Anamnèse
Femme de 72 ans, d'origine anglaise, sans antécédents médicaux ou chirurgicaux intéressants, ancienne fumeuse de 35 ans/pack et consommatrice de 3 combinés par jour. Elle a eu sa ménarche à l'âge de 14 ans et a commencé à avoir ses règles à l'âge de 50 ans. Elle a eu 2 grossesses, 0 fausse couche et 2 accouchements à terme. Elle ne prend aucun traitement de façon régulière et n'a jamais reçu de traitement hormonal substitutif ou de contraceptifs oraux. La patiente consulte pour des épisodes intermittents de saignements post-ménopausiques d'une durée de 3 mois, qui deviennent plus fréquents.

Examen physique
Le patient était en bon état général, avec un ECOG de 1 et aucun résultat pertinent à l'examen physique.
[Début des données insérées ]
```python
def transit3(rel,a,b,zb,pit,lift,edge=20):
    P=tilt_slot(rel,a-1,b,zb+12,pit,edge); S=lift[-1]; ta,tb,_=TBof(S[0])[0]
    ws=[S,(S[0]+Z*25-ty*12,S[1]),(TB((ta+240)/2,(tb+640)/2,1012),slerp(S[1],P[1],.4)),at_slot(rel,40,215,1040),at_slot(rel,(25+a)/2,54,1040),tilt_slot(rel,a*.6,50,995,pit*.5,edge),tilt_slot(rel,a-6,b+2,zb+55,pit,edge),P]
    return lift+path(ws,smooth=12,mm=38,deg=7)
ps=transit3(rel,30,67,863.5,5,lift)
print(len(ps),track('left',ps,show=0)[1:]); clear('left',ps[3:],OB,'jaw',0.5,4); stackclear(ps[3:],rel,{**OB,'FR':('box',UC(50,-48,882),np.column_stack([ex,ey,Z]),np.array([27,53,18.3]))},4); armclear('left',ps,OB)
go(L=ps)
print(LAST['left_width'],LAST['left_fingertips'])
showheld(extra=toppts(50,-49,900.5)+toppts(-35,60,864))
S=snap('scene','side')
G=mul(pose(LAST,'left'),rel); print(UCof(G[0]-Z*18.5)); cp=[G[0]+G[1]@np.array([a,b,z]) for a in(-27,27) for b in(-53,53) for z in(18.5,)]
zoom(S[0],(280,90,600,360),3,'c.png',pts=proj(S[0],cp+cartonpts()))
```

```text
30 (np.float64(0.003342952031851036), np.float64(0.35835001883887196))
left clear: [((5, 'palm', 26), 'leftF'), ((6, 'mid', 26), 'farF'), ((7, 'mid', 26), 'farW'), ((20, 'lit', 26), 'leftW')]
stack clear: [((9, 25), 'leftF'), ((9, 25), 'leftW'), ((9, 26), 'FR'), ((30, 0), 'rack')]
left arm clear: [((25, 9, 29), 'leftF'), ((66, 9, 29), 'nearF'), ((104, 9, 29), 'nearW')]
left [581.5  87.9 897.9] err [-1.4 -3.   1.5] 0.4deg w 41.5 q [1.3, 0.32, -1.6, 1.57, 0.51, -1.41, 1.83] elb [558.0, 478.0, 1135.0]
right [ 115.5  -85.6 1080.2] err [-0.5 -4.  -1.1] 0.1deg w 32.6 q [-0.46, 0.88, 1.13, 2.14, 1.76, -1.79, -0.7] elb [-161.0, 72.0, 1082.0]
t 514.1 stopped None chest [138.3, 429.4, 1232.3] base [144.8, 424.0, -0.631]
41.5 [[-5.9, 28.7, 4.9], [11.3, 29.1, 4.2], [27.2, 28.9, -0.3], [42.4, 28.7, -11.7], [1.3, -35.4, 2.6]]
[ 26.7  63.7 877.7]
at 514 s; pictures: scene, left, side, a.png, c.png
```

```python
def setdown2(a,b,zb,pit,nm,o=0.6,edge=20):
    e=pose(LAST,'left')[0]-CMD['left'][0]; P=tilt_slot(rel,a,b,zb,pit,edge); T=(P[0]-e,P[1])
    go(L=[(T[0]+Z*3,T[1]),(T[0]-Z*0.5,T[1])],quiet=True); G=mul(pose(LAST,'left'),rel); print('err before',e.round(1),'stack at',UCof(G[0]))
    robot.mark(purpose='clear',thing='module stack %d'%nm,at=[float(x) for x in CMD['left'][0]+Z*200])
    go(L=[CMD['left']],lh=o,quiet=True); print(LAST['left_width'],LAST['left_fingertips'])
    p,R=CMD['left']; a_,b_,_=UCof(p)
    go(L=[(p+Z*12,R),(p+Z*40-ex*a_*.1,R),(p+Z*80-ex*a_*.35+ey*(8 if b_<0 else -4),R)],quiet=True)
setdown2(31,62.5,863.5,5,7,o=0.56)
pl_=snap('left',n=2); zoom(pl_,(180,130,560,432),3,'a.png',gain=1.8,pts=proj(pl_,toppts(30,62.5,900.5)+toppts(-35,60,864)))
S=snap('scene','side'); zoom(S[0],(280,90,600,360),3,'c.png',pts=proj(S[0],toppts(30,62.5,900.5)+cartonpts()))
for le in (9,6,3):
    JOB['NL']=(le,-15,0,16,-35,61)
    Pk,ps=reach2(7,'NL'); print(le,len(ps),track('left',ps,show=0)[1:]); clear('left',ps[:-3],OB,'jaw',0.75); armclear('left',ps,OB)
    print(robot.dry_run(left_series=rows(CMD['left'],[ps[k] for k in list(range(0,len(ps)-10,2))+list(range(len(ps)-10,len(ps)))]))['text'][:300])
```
Le seul résultat notable était un IMC de 29.

Examens complémentaires
Les examens de laboratoire habituels étaient normaux. En ce qui concerne les marqueurs tumoraux, on note une augmentation du CA 125 de 29,4 U/ml, alors que l'ACE et le CA 19.9 restent dans les valeurs normales.
L'hystéroscopie a montré un épaississement de l'endomètre et la biopsie de l'endomètre a montré une tumeur maligne avec une composante de carcinome indifférencié à petites cellules intermédiaires associée à un adénocarcinome endométrioïde avec un aspect villoglandulaire, sans pouvoir exclure une composante stromale maligne. L'immunohistochimie était positive pour la kératine AE1-AE3, la vimentine, le CD56 et l'énolase, et négative pour la chromogranine, avec un Ki67 de 70 % dans la composante indifférenciée. Suite à ces résultats, il a été décidé de lancer une étude d'extension.

Diagnostic
La tomodensitométrie thoraco-abdominale-pelvienne a montré 2 adénopathies rétropéritonéales latérales à la veine cave de 1,7 et 1,4 cm de plus grand diamètre et plusieurs adénopathies sous-centimétriques para-aortiques gauches, ainsi qu'une masse occupant la cavité utérine mesurant 86,8 x 67,7 mm.
L'étude a été complétée par une IRM pelvienne qui a révélé la présence d'une volumineuse tumeur de 81 x 70,9 mm avec une distribution circonférentielle occupant la cavité utérine, affectant plus de 50% de l'épaisseur du myomètre, ce qui correspond au stade IB selon la classification de la FIGO.

Traitement
Une laparotomie médiane infra-ombilicale avec lavage péritonéal, une hystérectomie totale avec brassard vaginal, une salpingo-ovariectomie bilatérale et une lymphadénectomie pelvienne bilatérale sont pratiquées.

Evolution
Après analyse de la pièce opératoire, le diagnostic histologique définitif est celui d'un sarcome stromal endométrial indifférencié monomorphe en collision avec un adénocarcinome endométrioïde de stade IB (FIGO 1, grade 2 et 10 mitoses/champ). Dans l'étude immunohistochimique, la composante tumorale indifférenciée a montré une forte positivité pour CD10, B-caténine et WT1, alors qu'elle était négative pour CK AE1/AE3, EMA, chromogranine, synaptophysine, desmine, h-caldesmon, CD20 et CD30.
L'étude a été complétée par un scanner PET-CT montrant une adénopathie para-aortique gauche (la plus grande mesurant 9x11 mm), iliaque gauche (la plus grande mesurant 10x15 mm) et iliaque droite (mesurant 6,7 mm), avec des SUV Max de 4,45, 5,87 et 3,58 respectivement.
Dans ces conditions, il a été décidé de commencer un traitement de chimiothérapie selon le schéma Gemcitabine 900 mg/m2 jours 1 et 8, associé à Docetaxel 75 mg/m2 jour 8, tous les 21 jours pendant 4 cycles.